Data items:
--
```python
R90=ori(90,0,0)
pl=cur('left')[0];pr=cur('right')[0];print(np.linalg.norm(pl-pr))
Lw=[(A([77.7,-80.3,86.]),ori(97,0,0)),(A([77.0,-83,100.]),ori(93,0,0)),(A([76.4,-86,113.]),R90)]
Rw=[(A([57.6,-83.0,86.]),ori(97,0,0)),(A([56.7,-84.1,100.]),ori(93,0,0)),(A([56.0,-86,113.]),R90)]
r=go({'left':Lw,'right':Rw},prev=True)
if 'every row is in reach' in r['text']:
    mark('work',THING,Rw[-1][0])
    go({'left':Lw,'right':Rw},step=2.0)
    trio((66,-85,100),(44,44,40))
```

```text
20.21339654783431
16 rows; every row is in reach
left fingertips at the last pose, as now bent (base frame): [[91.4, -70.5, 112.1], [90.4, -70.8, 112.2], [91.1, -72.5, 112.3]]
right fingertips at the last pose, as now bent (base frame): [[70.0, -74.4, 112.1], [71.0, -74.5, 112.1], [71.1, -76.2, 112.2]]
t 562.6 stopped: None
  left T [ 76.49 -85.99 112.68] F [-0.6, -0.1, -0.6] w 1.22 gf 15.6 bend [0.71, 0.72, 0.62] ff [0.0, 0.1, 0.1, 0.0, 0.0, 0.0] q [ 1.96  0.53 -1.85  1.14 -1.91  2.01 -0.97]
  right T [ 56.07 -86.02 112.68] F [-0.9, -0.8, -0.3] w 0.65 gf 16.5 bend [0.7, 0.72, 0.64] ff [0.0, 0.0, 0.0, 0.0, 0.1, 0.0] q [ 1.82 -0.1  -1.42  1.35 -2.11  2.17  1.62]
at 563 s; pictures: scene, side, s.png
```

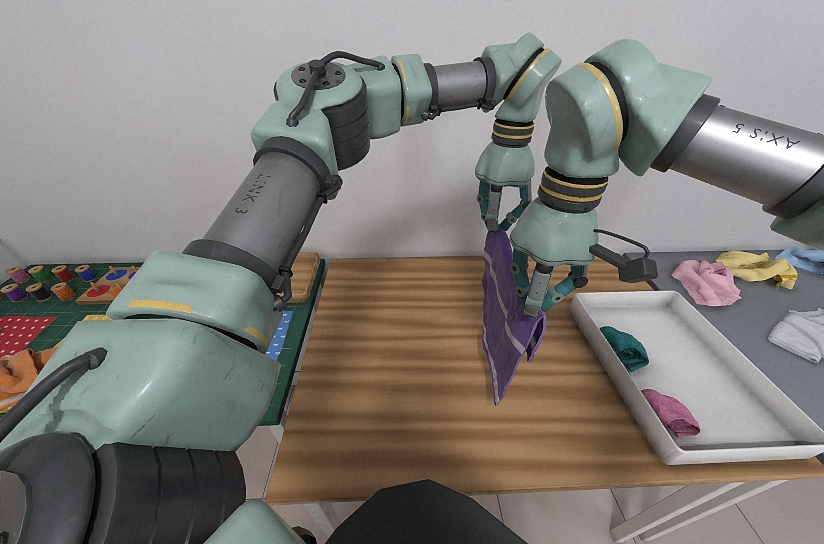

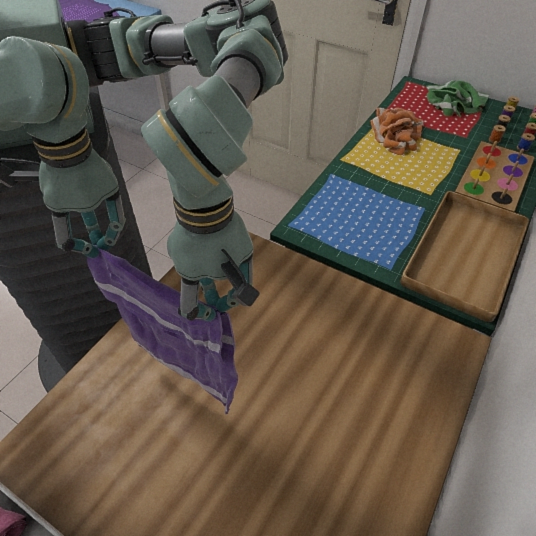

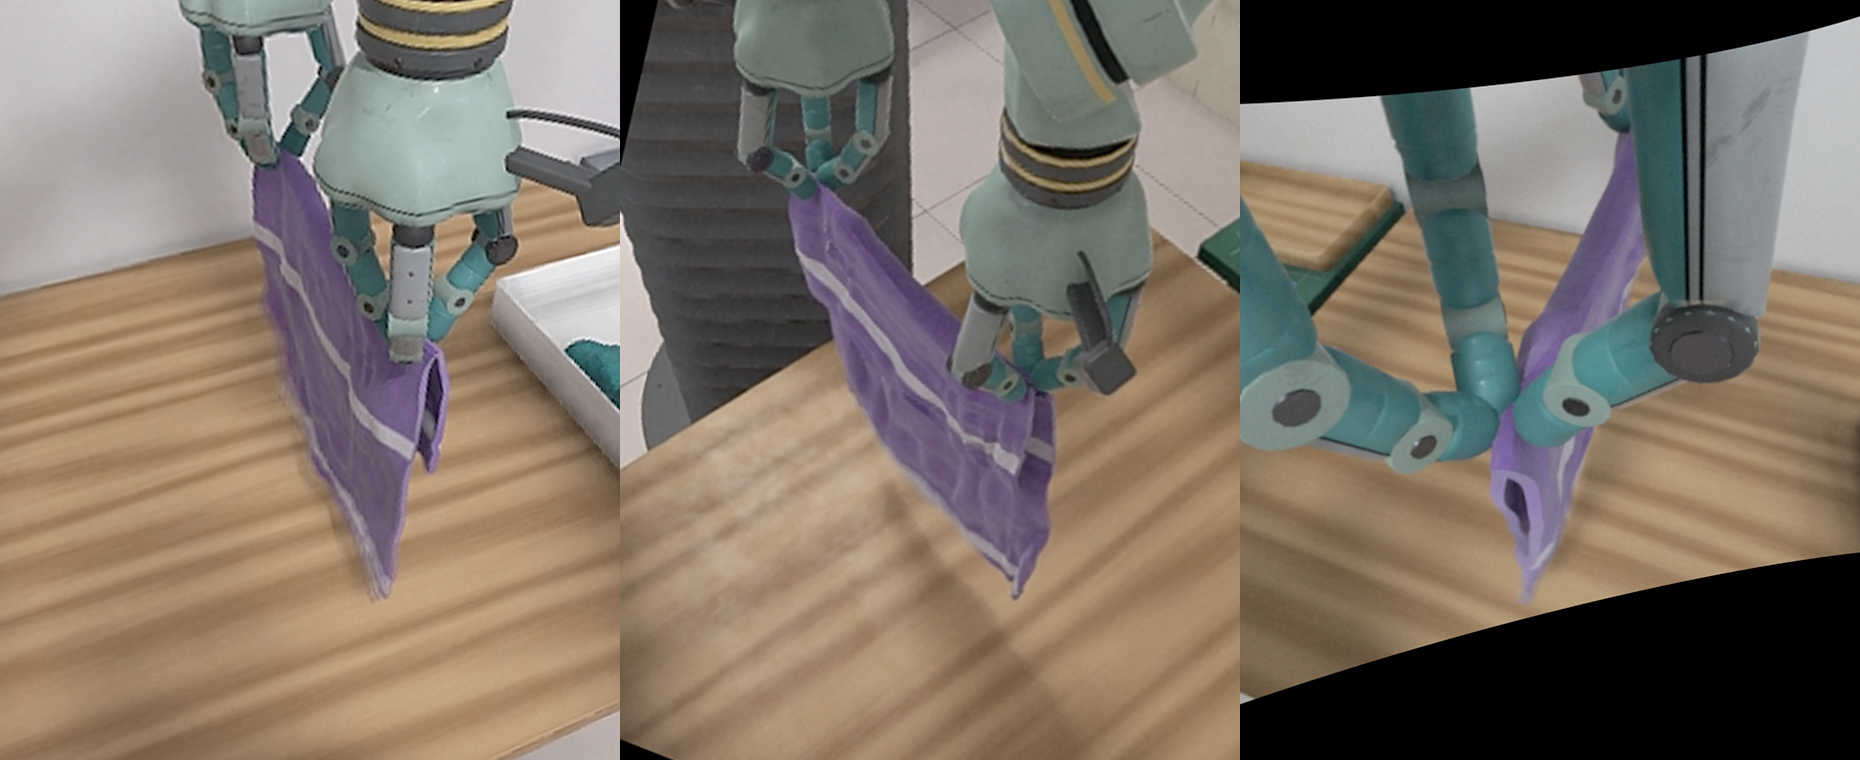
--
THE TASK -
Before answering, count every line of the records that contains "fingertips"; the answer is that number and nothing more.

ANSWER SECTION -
2